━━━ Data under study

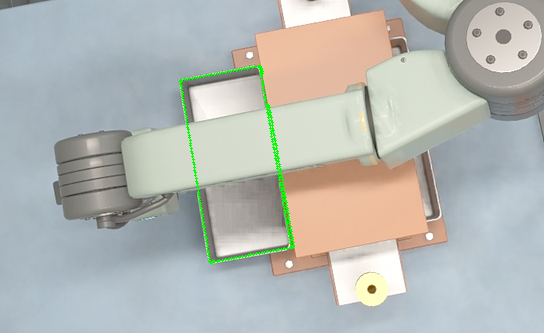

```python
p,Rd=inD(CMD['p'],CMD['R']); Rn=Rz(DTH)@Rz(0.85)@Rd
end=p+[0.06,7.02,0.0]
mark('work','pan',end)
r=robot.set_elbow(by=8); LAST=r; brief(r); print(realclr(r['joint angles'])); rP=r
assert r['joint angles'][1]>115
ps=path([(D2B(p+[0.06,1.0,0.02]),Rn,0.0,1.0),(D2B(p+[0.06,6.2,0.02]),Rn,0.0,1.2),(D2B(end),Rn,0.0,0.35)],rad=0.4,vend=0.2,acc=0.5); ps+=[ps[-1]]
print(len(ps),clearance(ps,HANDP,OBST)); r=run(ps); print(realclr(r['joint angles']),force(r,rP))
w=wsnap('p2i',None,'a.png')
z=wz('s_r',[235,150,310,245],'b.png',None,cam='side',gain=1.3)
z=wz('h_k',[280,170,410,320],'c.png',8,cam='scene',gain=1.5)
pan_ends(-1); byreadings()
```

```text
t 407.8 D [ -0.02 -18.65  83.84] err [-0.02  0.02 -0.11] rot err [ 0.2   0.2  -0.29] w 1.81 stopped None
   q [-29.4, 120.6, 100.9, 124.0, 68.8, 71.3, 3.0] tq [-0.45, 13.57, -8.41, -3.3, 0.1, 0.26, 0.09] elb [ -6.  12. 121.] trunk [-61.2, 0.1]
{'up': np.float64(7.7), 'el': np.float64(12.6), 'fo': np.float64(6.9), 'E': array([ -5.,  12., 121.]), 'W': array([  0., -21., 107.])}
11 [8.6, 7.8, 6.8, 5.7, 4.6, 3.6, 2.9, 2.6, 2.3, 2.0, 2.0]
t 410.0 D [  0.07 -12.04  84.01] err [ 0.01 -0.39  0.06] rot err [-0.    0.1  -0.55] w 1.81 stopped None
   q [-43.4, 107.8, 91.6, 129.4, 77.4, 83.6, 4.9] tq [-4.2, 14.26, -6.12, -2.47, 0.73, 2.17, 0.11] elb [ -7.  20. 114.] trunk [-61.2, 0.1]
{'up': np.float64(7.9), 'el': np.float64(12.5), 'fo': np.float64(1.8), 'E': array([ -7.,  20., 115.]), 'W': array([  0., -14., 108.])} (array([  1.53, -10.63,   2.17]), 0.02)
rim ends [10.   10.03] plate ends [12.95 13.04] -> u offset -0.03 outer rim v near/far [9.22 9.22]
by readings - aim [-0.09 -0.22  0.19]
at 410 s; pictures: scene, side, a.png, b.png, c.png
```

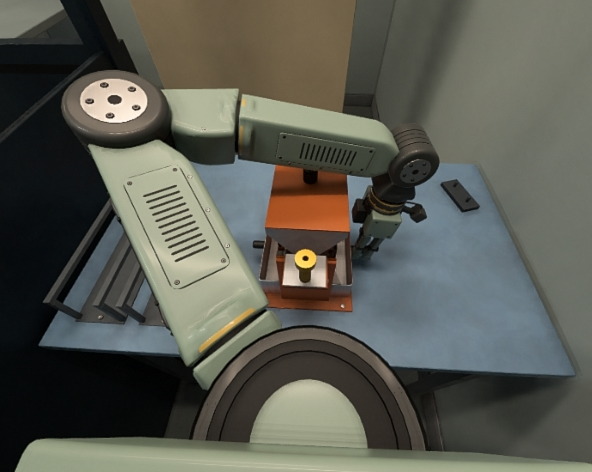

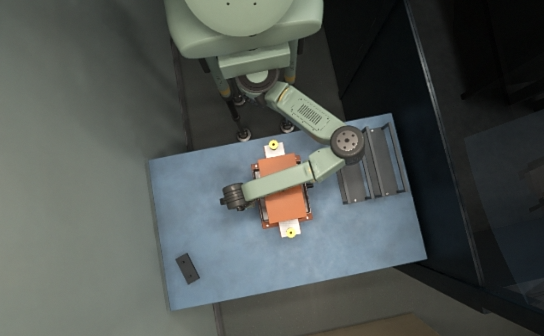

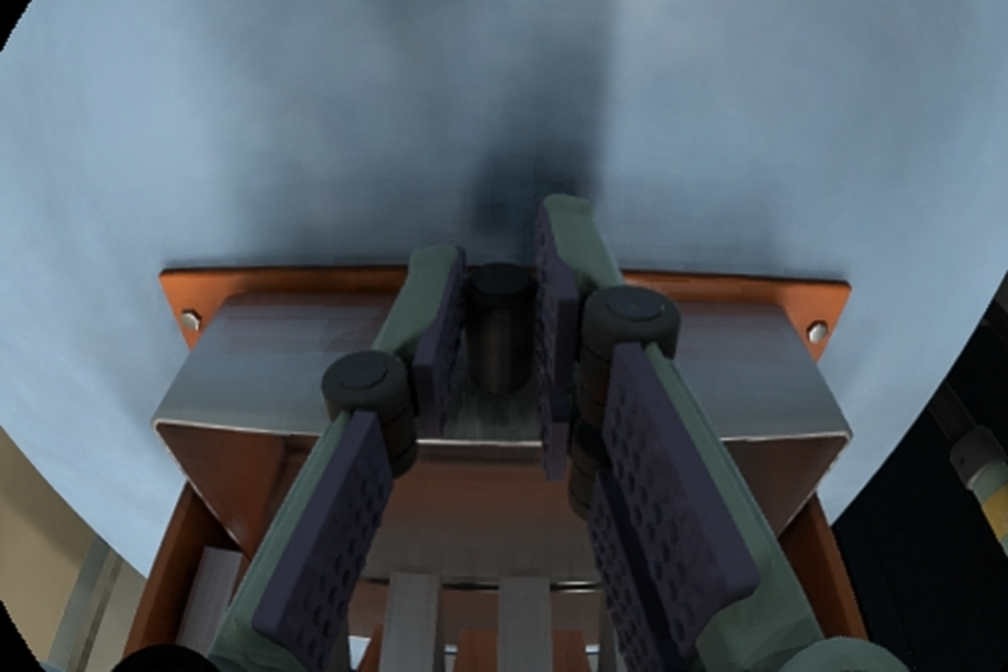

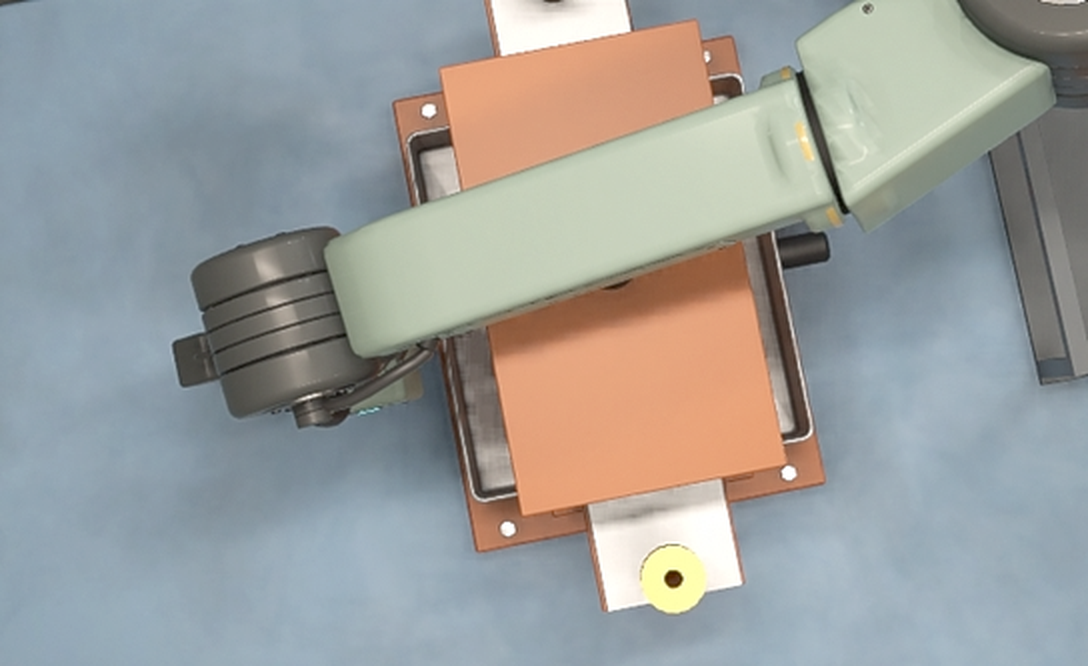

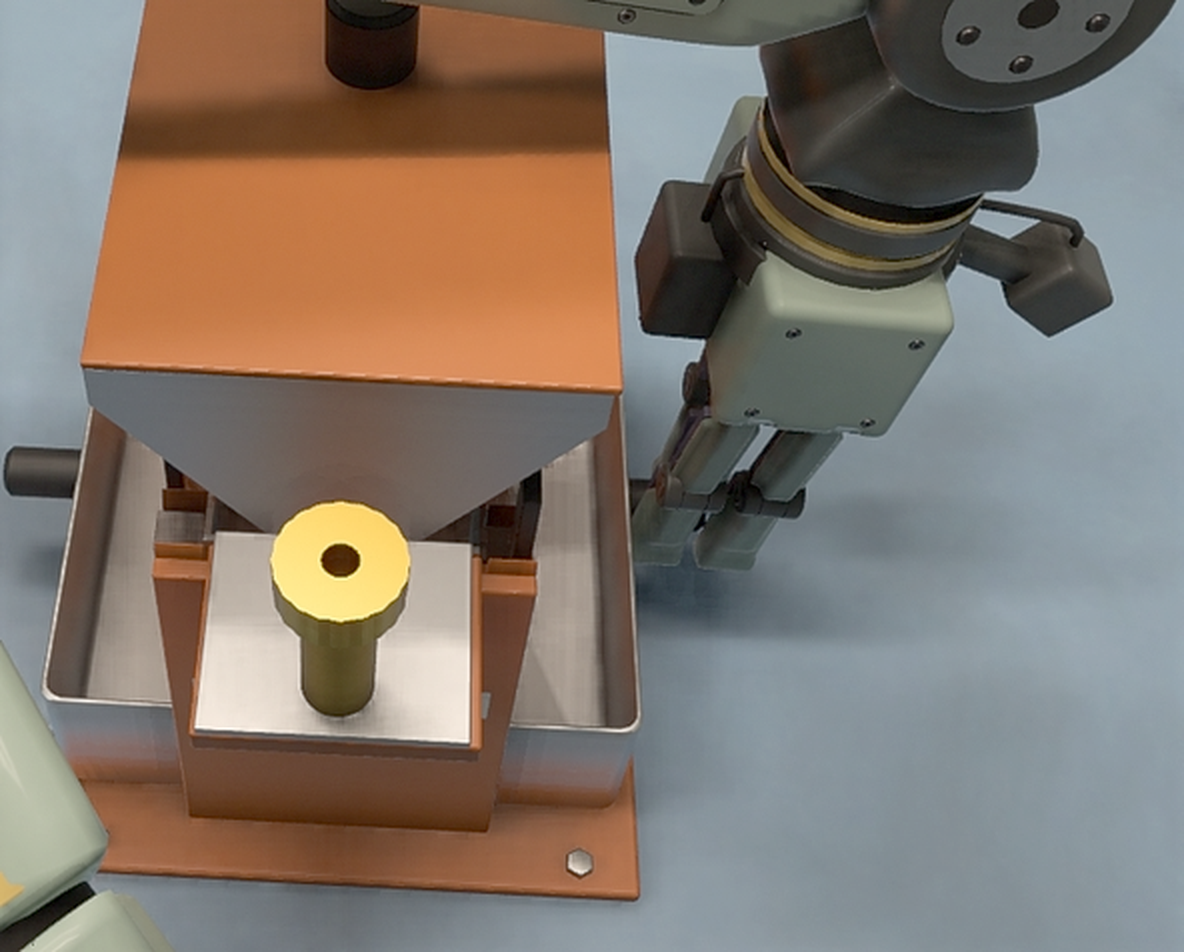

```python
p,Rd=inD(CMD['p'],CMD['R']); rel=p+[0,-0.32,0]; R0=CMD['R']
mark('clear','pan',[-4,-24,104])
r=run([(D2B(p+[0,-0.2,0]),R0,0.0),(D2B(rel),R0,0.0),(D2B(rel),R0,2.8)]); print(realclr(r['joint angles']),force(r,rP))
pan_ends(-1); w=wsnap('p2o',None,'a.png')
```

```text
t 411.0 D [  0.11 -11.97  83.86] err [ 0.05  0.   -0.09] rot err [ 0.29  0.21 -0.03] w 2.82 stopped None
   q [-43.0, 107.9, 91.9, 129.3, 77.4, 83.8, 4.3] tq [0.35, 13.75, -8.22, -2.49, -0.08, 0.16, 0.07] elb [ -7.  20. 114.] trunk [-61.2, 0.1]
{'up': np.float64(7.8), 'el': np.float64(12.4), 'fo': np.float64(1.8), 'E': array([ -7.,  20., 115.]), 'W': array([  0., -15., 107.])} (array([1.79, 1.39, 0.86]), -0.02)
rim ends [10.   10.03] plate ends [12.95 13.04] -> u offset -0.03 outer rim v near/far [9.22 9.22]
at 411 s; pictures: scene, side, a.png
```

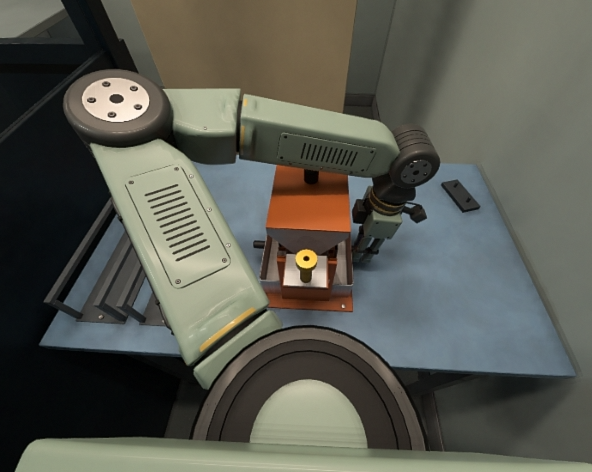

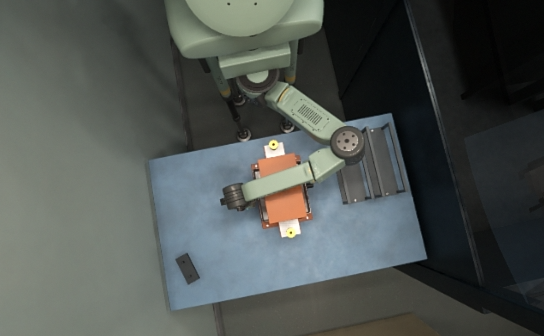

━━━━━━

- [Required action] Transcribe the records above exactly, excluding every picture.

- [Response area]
```python
p,Rd=inD(CMD['p'],CMD['R']); Rn=Rz(DTH)@Rz(0.85)@Rd
end=p+[0.06,7.02,0.0]
mark('work','pan',end)
r=robot.set_elbow(by=8); LAST=r; brief(r); print(realclr(r['joint angles'])); rP=r
assert r['joint angles'][1]>115
ps=path([(D2B(p+[0.06,1.0,0.02]),Rn,0.0,1.0),(D2B(p+[0.06,6.2,0.02]),Rn,0.0,1.2),(D2B(end),Rn,0.0,0.35)],rad=0.4,vend=0.2,acc=0.5); ps+=[ps[-1]]
print(len(ps),clearance(ps,HANDP,OBST)); r=run(ps); print(realclr(r['joint angles']),force(r,rP))
w=wsnap('p2i',None,'a.png')
z=wz('s_r',[235,150,310,245],'b.png',None,cam='side',gain=1.3)
z=wz('h_k',[280,170,410,320],'c.png',8,cam='scene',gain=1.5)
pan_ends(-1); byreadings()
```

```text
t 407.8 D [ -0.02 -18.65  83.84] err [-0.02  0.02 -0.11] rot err [ 0.2   0.2  -0.29] w 1.81 stopped None
   q [-29.4, 120.6, 100.9, 124.0, 68.8, 71.3, 3.0] tq [-0.45, 13.57, -8.41, -3.3, 0.1, 0.26, 0.09] elb [ -6.  12. 121.] trunk [-61.2, 0.1]
{'up': np.float64(7.7), 'el': np.float64(12.6), 'fo': np.float64(6.9), 'E': array([ -5.,  12., 121.]), 'W': array([  0., -21., 107.])}
11 [8.6, 7.8, 6.8, 5.7, 4.6, 3.6, 2.9, 2.6, 2.3, 2.0, 2.0]
t 410.0 D [  0.07 -12.04  84.01] err [ 0.01 -0.39  0.06] rot err [-0.    0.1  -0.55] w 1.81 stopped None
   q [-43.4, 107.8, 91.6, 129.4, 77.4, 83.6, 4.9] tq [-4.2, 14.26, -6.12, -2.47, 0.73, 2.17, 0.11] elb [ -7.  20. 114.] trunk [-61.2, 0.1]
{'up': np.float64(7.9), 'el': np.float64(12.5), 'fo': np.float64(1.8), 'E': array([ -7.,  20., 115.]), 'W': array([  0., -14., 108.])} (array([  1.53, -10.63,   2.17]), 0.02)
rim ends [10.   10.03] plate ends [12.95 13.04] -> u offset -0.03 outer rim v near/far [9.22 9.22]
by readings - aim [-0.09 -0.22  0.19]
at 410 s; pictures: scene, side, a.png, b.png, c.png
```






```python
p,Rd=inD(CMD['p'],CMD['R']); rel=p+[0,-0.32,0]; R0=CMD['R']
mark('clear','pan',[-4,-24,104])
r=run([(D2B(p+[0,-0.2,0]),R0,0.0),(D2B(rel),R0,0.0),(D2B(rel),R0,2.8)]); print(realclr(r['joint angles']),force(r,rP))
pan_ends(-1); w=wsnap('p2o',None,'a.png')
```

```text
t 411.0 D [  0.11 -11.97  83.86] err [ 0.05  0.   -0.09] rot err [ 0.29  0.21 -0.03] w 2.82 stopped None
   q [-43.0, 107.9, 91.9, 129.3, 77.4, 83.8, 4.3] tq [0.35, 13.75, -8.22, -2.49, -0.08, 0.16, 0.07] elb [ -7.  20. 114.] trunk [-61.2, 0.1]
{'up': np.float64(7.8), 'el': np.float64(12.4), 'fo': np.float64(1.8), 'E': array([ -7.,  20., 115.]), 'W': array([  0., -15., 107.])} (array([1.79, 1.39, 0.86]), -0.02)
rim ends [10.   10.03] plate ends [12.95 13.04] -> u offset -0.03 outer rim v near/far [9.22 9.22]
at 411 s; pictures: scene, side, a.png
```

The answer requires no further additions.